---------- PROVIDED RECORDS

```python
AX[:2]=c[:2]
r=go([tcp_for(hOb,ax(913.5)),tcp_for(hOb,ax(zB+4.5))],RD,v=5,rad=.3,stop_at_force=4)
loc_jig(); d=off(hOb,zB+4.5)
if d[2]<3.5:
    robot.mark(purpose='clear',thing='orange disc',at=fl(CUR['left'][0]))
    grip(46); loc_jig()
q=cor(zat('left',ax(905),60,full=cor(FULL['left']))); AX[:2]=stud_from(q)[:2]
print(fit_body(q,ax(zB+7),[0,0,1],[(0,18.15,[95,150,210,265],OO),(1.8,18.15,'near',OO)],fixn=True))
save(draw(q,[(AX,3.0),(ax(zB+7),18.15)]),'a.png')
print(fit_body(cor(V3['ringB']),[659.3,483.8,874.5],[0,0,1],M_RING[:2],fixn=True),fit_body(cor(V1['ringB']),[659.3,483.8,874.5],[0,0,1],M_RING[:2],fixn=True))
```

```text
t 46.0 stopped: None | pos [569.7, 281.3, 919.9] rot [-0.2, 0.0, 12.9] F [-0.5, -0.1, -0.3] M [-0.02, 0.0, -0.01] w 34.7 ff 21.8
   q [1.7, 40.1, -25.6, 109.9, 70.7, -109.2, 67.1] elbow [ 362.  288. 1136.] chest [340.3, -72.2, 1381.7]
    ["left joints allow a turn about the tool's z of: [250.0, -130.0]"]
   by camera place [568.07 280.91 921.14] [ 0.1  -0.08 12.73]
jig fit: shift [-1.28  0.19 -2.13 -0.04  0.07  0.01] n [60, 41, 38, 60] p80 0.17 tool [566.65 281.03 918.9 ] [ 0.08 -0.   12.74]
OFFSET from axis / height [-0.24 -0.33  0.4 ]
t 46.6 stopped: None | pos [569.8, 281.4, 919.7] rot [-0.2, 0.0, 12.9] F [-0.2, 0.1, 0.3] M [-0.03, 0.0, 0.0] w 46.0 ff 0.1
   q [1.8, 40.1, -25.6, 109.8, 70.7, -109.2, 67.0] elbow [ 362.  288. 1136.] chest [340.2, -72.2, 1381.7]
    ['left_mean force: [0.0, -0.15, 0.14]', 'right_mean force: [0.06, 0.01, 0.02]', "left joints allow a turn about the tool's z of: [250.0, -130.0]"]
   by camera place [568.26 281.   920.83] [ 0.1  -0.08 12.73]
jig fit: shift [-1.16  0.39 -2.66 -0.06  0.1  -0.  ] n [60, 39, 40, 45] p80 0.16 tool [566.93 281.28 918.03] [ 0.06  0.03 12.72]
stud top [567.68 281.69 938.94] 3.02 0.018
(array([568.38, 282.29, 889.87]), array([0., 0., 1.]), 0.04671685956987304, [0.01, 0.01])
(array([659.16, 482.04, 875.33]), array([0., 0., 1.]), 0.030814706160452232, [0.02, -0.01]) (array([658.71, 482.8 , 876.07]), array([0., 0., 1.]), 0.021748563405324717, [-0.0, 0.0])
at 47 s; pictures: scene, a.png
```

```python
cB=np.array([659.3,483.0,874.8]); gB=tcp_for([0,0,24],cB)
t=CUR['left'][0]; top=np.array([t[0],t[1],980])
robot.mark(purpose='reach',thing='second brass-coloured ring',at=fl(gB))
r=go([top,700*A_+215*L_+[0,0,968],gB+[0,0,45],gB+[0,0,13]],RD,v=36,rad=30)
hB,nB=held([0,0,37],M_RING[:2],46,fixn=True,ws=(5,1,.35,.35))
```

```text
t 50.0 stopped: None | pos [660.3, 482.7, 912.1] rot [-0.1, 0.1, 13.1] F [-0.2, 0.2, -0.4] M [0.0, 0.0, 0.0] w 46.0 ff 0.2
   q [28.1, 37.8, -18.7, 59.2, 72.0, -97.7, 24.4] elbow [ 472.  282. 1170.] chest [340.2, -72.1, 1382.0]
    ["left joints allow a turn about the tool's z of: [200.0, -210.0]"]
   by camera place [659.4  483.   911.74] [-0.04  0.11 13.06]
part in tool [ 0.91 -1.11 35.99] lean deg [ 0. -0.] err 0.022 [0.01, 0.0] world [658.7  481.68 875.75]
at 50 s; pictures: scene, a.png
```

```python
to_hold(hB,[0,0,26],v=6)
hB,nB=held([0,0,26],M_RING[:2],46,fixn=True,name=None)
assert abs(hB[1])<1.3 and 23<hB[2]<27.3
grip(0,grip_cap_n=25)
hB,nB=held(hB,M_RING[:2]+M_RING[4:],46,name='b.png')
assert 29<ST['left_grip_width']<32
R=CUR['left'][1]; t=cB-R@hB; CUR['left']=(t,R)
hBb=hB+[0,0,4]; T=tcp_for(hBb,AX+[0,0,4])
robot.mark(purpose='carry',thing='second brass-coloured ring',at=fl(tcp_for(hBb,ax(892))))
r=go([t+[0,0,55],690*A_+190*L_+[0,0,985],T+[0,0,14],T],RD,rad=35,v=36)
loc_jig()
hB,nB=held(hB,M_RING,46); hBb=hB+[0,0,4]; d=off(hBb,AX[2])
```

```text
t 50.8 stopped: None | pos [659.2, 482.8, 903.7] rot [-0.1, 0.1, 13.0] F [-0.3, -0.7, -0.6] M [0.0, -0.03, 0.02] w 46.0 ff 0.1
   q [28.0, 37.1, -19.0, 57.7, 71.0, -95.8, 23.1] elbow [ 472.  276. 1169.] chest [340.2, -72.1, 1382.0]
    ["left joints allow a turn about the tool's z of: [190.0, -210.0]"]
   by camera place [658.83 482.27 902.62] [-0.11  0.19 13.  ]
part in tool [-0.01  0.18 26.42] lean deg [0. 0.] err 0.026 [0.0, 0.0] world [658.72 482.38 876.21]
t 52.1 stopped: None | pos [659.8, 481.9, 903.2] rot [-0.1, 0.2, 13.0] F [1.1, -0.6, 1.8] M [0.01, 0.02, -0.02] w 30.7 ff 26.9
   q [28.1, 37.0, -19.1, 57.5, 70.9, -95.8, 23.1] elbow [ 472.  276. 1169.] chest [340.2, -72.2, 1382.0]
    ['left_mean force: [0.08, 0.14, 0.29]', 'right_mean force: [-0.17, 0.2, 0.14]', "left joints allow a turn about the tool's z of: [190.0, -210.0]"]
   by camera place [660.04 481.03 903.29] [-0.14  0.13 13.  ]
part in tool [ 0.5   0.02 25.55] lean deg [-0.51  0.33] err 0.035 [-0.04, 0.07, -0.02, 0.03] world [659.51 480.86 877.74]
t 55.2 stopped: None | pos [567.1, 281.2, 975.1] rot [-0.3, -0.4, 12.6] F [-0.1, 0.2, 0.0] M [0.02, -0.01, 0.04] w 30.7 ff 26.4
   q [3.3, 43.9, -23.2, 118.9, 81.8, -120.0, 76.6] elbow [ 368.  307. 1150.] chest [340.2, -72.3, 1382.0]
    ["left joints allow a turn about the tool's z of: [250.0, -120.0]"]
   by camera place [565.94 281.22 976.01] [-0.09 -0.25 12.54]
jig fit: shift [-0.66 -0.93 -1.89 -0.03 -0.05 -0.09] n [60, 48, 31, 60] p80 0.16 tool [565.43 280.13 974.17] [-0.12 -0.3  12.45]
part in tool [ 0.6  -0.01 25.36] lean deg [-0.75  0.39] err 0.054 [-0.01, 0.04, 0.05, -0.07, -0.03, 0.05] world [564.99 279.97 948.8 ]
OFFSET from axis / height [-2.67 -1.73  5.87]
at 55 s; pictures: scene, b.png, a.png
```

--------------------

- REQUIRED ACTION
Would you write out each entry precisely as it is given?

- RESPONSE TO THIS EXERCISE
```python
AX[:2]=c[:2]
r=go([tcp_for(hOb,ax(913.5)),tcp_for(hOb,ax(zB+4.5))],RD,v=5,rad=.3,stop_at_force=4)
loc_jig(); d=off(hOb,zB+4.5)
if d[2]<3.5:
    robot.mark(purpose='clear',thing='orange disc',at=fl(CUR['left'][0]))
    grip(46); loc_jig()
q=cor(zat('left',ax(905),60,full=cor(FULL['left']))); AX[:2]=stud_from(q)[:2]
print(fit_body(q,ax(zB+7),[0,0,1],[(0,18.15,[95,150,210,265],OO),(1.8,18.15,'near',OO)],fixn=True))
save(draw(q,[(AX,3.0),(ax(zB+7),18.15)]),'a.png')
print(fit_body(cor(V3['ringB']),[659.3,483.8,874.5],[0,0,1],M_RING[:2],fixn=True),fit_body(cor(V1['ringB']),[659.3,483.8,874.5],[0,0,1],M_RING[:2],fixn=True))
```

```text
t 46.0 stopped: None | pos [569.7, 281.3, 919.9] rot [-0.2, 0.0, 12.9] F [-0.5, -0.1, -0.3] M [-0.02, 0.0, -0.01] w 34.7 ff 21.8
   q [1.7, 40.1, -25.6, 109.9, 70.7, -109.2, 67.1] elbow [ 362.  288. 1136.] chest [340.3, -72.2, 1381.7]
    ["left joints allow a turn about the tool's z of: [250.0, -130.0]"]
   by camera place [568.07 280.91 921.14] [ 0.1  -0.08 12.73]
jig fit: shift [-1.28  0.19 -2.13 -0.04  0.07  0.01] n [60, 41, 38, 60] p80 0.17 tool [566.65 281.03 918.9 ] [ 0.08 -0.   12.74]
OFFSET from axis / height [-0.24 -0.33  0.4 ]
t 46.6 stopped: None | pos [569.8, 281.4, 919.7] rot [-0.2, 0.0, 12.9] F [-0.2, 0.1, 0.3] M [-0.03, 0.0, 0.0] w 46.0 ff 0.1
   q [1.8, 40.1, -25.6, 109.8, 70.7, -109.2, 67.0] elbow [ 362.  288. 1136.] chest [340.2, -72.2, 1381.7]
    ['left_mean force: [0.0, -0.15, 0.14]', 'right_mean force: [0.06, 0.01, 0.02]', "left joints allow a turn about the tool's z of: [250.0, -130.0]"]
   by camera place [568.26 281.   920.83] [ 0.1  -0.08 12.73]
jig fit: shift [-1.16  0.39 -2.66 -0.06  0.1  -0.  ] n [60, 39, 40, 45] p80 0.16 tool [566.93 281.28 918.03] [ 0.06  0.03 12.72]
stud top [567.68 281.69 938.94] 3.02 0.018
(array([568.38, 282.29, 889.87]), array([0., 0., 1.]), 0.04671685956987304, [0.01, 0.01])
(array([659.16, 482.04, 875.33]), array([0., 0., 1.]), 0.030814706160452232, [0.02, -0.01]) (array([658.71, 482.8 , 876.07]), array([0., 0., 1.]), 0.021748563405324717, [-0.0, 0.0])
at 47 s; pictures: scene, a.png
```

```python
cB=np.array([659.3,483.0,874.8]); gB=tcp_for([0,0,24],cB)
t=CUR['left'][0]; top=np.array([t[0],t[1],980])
robot.mark(purpose='reach',thing='second brass-coloured ring',at=fl(gB))
r=go([top,700*A_+215*L_+[0,0,968],gB+[0,0,45],gB+[0,0,13]],RD,v=36,rad=30)
hB,nB=held([0,0,37],M_RING[:2],46,fixn=True,ws=(5,1,.35,.35))
```

```text
t 50.0 stopped: None | pos [660.3, 482.7, 912.1] rot [-0.1, 0.1, 13.1] F [-0.2, 0.2, -0.4] M [0.0, 0.0, 0.0] w 46.0 ff 0.2
   q [28.1, 37.8, -18.7, 59.2, 72.0, -97.7, 24.4] elbow [ 472.  282. 1170.] chest [340.2, -72.1, 1382.0]
    ["left joints allow a turn about the tool's z of: [200.0, -210.0]"]
   by camera place [659.4  483.   911.74] [-0.04  0.11 13.06]
part in tool [ 0.91 -1.11 35.99] lean deg [ 0. -0.] err 0.022 [0.01, 0.0] world [658.7  481.68 875.75]
at 50 s; pictures: scene, a.png
```

```python
to_hold(hB,[0,0,26],v=6)
hB,nB=held([0,0,26],M_RING[:2],46,fixn=True,name=None)
assert abs(hB[1])<1.3 and 23<hB[2]<27.3
grip(0,grip_cap_n=25)
hB,nB=held(hB,M_RING[:2]+M_RING[4:],46,name='b.png')
assert 29<ST['left_grip_width']<32
R=CUR['left'][1]; t=cB-R@hB; CUR['left']=(t,R)
hBb=hB+[0,0,4]; T=tcp_for(hBb,AX+[0,0,4])
robot.mark(purpose='carry',thing='second brass-coloured ring',at=fl(tcp_for(hBb,ax(892))))
r=go([t+[0,0,55],690*A_+190*L_+[0,0,985],T+[0,0,14],T],RD,rad=35,v=36)
loc_jig()
hB,nB=held(hB,M_RING,46); hBb=hB+[0,0,4]; d=off(hBb,AX[2])
```

```text
t 50.8 stopped: None | pos [659.2, 482.8, 903.7] rot [-0.1, 0.1, 13.0] F [-0.3, -0.7, -0.6] M [0.0, -0.03, 0.02] w 46.0 ff 0.1
   q [28.0, 37.1, -19.0, 57.7, 71.0, -95.8, 23.1] elbow [ 472.  276. 1169.] chest [340.2, -72.1, 1382.0]
    ["left joints allow a turn about the tool's z of: [190.0, -210.0]"]
   by camera place [658.83 482.27 902.62] [-0.11  0.19 13.  ]
part in tool [-0.01  0.18 26.42] lean deg [0. 0.] err 0.026 [0.0, 0.0] world [658.72 482.38 876.21]
t 52.1 stopped: None | pos [659.8, 481.9, 903.2] rot [-0.1, 0.2, 13.0] F [1.1, -0.6, 1.8] M [0.01, 0.02, -0.02] w 30.7 ff 26.9
   q [28.1, 37.0, -19.1, 57.5, 70.9, -95.8, 23.1] elbow [ 472.  276. 1169.] chest [340.2, -72.2, 1382.0]
    ['left_mean force: [0.08, 0.14, 0.29]', 'right_mean force: [-0.17, 0.2, 0.14]', "left joints allow a turn about the tool's z of: [190.0, -210.0]"]
   by camera place [660.04 481.03 903.29] [-0.14  0.13 13.  ]
part in tool [ 0.5   0.02 25.55] lean deg [-0.51  0.33] err 0.035 [-0.04, 0.07, -0.02, 0.03] world [659.51 480.86 877.74]
t 55.2 stopped: None | pos [567.1, 281.2, 975.1] rot [-0.3, -0.4, 12.6] F [-0.1, 0.2, 0.0] M [0.02, -0.01, 0.04] w 30.7 ff 26.4
   q [3.3, 43.9, -23.2, 118.9, 81.8, -120.0, 76.6] elbow [ 368.  307. 1150.] chest [340.2, -72.3, 1382.0]
    ["left joints allow a turn about the tool's z of: [250.0, -120.0]"]
   by camera place [565.94 281.22 976.01] [-0.09 -0.25 12.54]
jig fit: shift [-0.66 -0.93 -1.89 -0.03 -0.05 -0.09] n [60, 48, 31, 60] p80 0.16 tool [565.43 280.13 974.17] [-0.12 -0.3  12.45]
part in tool [ 0.6  -0.01 25.36] lean deg [-0.75  0.39] err 0.054 [-0.01, 0.04, 0.05, -0.07, -0.03, 0.05] world [564.99 279.97 948.8 ]
OFFSET from axis / height [-2.67 -1.73  5.87]
at 55 s; pictures: scene, b.png, a.png
```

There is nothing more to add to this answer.